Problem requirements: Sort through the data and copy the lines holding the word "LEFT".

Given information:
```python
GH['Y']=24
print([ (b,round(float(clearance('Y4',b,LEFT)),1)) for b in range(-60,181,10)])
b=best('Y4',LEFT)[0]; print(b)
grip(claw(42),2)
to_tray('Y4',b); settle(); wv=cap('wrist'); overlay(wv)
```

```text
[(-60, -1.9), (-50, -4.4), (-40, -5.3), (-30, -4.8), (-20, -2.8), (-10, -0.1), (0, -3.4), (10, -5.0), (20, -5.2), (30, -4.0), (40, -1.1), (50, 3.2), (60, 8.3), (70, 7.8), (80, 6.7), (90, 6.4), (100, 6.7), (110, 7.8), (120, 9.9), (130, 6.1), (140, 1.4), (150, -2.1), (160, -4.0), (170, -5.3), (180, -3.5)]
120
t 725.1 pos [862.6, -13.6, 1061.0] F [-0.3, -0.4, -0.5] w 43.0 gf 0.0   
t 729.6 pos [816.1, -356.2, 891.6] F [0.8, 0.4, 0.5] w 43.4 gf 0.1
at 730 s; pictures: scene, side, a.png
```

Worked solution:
print([ (b,round(float(clearance('Y4',b,LEFT)),1)) for b in range(-60,181,10)])
b=best('Y4',LEFT)[0]; print(b)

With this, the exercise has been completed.